Результат тридцатилетней революционной борьбы: пролетариат не имеет права «шептать», не имеет права свободы слова, печати, собраний, организаций партий. А я, пролетарий, вынесший за свои идеи, за принадлежность к партии большевиков больше, чем все члены Политбюро и ЦК вместе взятые, я не имею права не только говорить и шептать, но иначе думать, по-своему понимать интересы моего класса, пролетариата, и жить в Союзе Советских Социалистических Республик, вместе с моими детьми и женой. [87] Нет, Лукояновы этого не потерпят. И вот, спасаясь от Лукояновых, я бегу в буржуазную Францию, чтобы немного передохнуть от непрестанных ласк Лукояновых, от беспрерывных тюрем и ссылок и опять тюрем и ссылок. И здесь я получаю возможность не только думать, но и писать. Это ли не трагедия пролетариата?
87
Жена Г.И. — Мясникова (урожд. Варнина) Дарья Григорьевна (1895— после 1946). Его дети — Юрий (1919 г.р.), Вадим (1922 г.р.) и Борис (1923 г.р.) — погибли на фронтах Великой Отечественной войны. Фотография, где они все трое изображены в матросках, была послана отцу в Париж в 1930 с надписью: «Матросы с разбитого корабля (как они себя называют) приехали к тебе».

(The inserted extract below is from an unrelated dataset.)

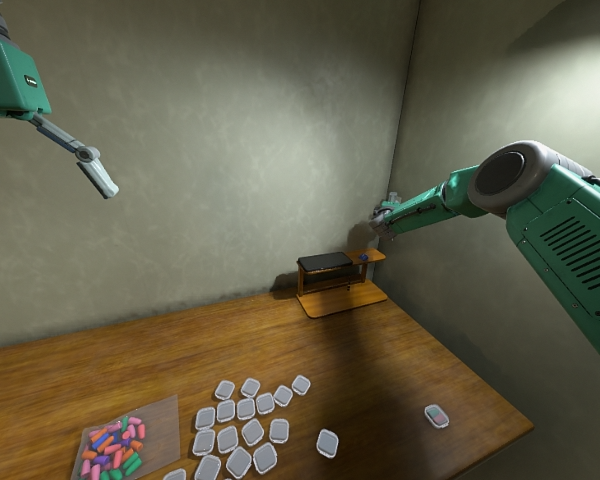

В 1918 году Лукояновы — это было не правило, а многократно повторяющееся отступление от правила. Это был симптом. Теперь лукояновщина — с 1921 года, возведена в принцип. В норму. В закон. Бессудные расправы над инакомыслящими пролетариями — явление бытовое, обычное, нормальное. А все махинации с ЧК и с ГПУ дела нисколько не изменяют. Пролетариат СССР не имеет права свобод: слова, печати, собраний, организации. И где сидит Лукоянов — на Лубянке или на Красной площади — он одинаково приятен пролетариату.
– Так вот. В 1918 стоило ли рвать приказы Ленина и Свердлова и убивать Михаила?
Я боролся, борюсь и буду бороться за наше рабочее государство, основы которого намечены выше. Но не боролся за свободу Лукояновых расправляться с нами, пролетариями, за то, что мы осмеливаемся шептать. Не за лукояновскую свободу я боролся, а за пролетарскую.
На пути к цели лежала помеха. Я ее убрал. Мотовилиха всего Союза уберет лукояновых. И потому:
Самовластительный злодей, Тебя, твой трон я ненавижу, Твою погибель, смерть детей С жестокой радостию вижу. Читают на твоем челе Печать проклятия народы, Ты ужас мира, стыд природы, Упрек ты богу на земле. [88]88
Из оды А.С.Пушкина «Вольность». Ср.: «Б. И. [Николаевский] передал мне рассказ Мясникова, что когда он был еще молодым рабочим и впервые был арестован за революционную деятельность и заключен в тюрьму, то, беря из тюремной библиотеки книги, читал Пушкина, как говорят, «запоем» (оказывается, Пушкин — «любимый поэт» Мясникова!) И вот Мясников наткнулся на стихотворение «Кинжал». «И он, — говорит Б.И., — рассказывал, что 'Кинжал' произвел на него такое потрясающее впечатление, что в тюрьме он внутренне поклялся стать именно вот таким революционным 'кинжалом'. Вот где психологические корни его убийства великого князя. И говорил он об этом очень искренне...»» (Гуль Р. Указ. соч. С.217–218).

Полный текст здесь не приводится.